So, there are those out there who say I shouldn’t be doing what it is I do. What? Oh, that would be writing about my life. You see, I’m exploiting my children. And they’ll hate me for it. And I’m profiting off of my website, and therefore, I’m profiting off of my children. And I’m invading their privacy.
Let’s get a few things straight.
Wanna know how much I make? It’s ok, I’m alright about transparency…
I make about $15 a month in advertising. I also make about $40 a month total from my Stars and Special Needs sites. That’s paid blogging right there, folks. On the flip side, I pay about $15 a month for hosting – but whenever there’s a change. Like needing more bandwidth, there’s a fee. I’ve spent $100 in fees in the last couple of months. Oh, and if I have a problem or re-design, it’s anywhere from $25 to $200 a pop.
Yeah – I’m simply ROLLING in the dough.
And before you say I’m just waiting to hit it big? Think this is my big break? I’ve been writing online since 1994. Yeah. 14 years. Ftp, notepad, and aol server space ftw! Remember geocities? and changing every single page individually and ftping every single page individually? every day?
So – I’m not waiting for my big break here, peeps.
This is my journal. Mine. If someone takes an interest, and I end up with a product, or something, or GASP! actual money? I say, Go Me! This is still my journal. Is it a business? Sure, it can be. I think my opinion and thoughts are worth something, yes.
Also – let’s make something clear. The children? Those kids? Those sons I love more than life itself? They came into MY life, sweethearts! Not the other way around. I do not exist solely to serve them. I do it. I do it gladly. And no matter what I think when I’m at my worst, those kids are good, polite, have good moral fiber, and aside from their congenital abnormalities – healthy. In other words – I’m a good mother if their example is to be believed. But they are part of my existence right now. And I will write about them. Just as I talk about them. just as I experience them.
I don’t think it’s dangerous.
I don’t think they’ll be harmed any more than their natural abhorrence of all things parent will harm them.
I don’t think their photos being on my website will incite the pedophiles.

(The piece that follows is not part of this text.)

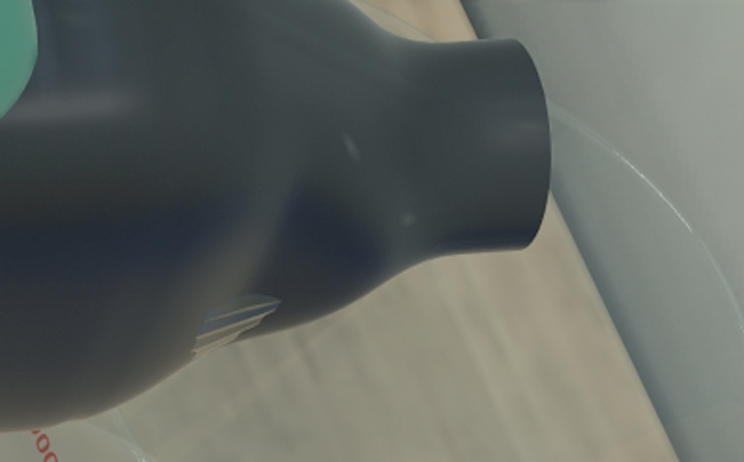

I’m not going to plaster my address all over the ever loving place – but Dooce makes an excellent point. Are we to live in fear of those strangers that see my kid at the grocery store, who saw my kid in person, and even saw my license plate, and even could follow me home?
I’m not going to live in fear.
Why do I write publicly? I write for three reasons.
I have to. I have an uncontrollable urge to spill my guts out – the pretty and ugly ones.
I am journaling my life. Each year, I have my blog printed in paperback form, and keep it for posterity.
I meet other people like me. Because I interact with other people like me. Because I can exchange ideas with other women. This is an opportunity I would not have outside of my blogging community.So – I’m sorry if you think I’m some, “money grubbing mommyblogger (said with as much scorn as possible) pimping out their child and whoring themselves.”
I’m not going to stop doing it until I no longer have the urge to write.
- Crazy Narcissistic Exploitative Zombie-Pimp Mom-Bloggers, Unite and Take Over (what started this whole rant for me in the first place)
- Mom Pimps R Us
- Newsletter: Month 50 and 51
- Mommblogger Sellouts? Consider the Alternative
- Looking at the Glass as Half-Full
Marilyn says
Awesome post. 🙂 You said it, girl.
I totally remember Geocities. I think I had like FIVE different sites there. It was a sickness.
Marilyn’s last blog post..This ain’t junior high, ya’ll
ingrid says
I just wanted to say that I admire and appreciate your honesty and openness. And your strength.
ingrid’s last blog post..wasting your time on a friday (11)
Eileen says
What a fantastic post!!! Very, very well said and so true. This is YOUR blog and YOUR life and you have every right to say whatever you want. You and only you, know what what works for you and what is in the best interest of your children. You sure don’t owe anyone an explanation, but I am glad you put it out there. I really admire you.
Thanks for your supportive comments, they meant so much. More than you know.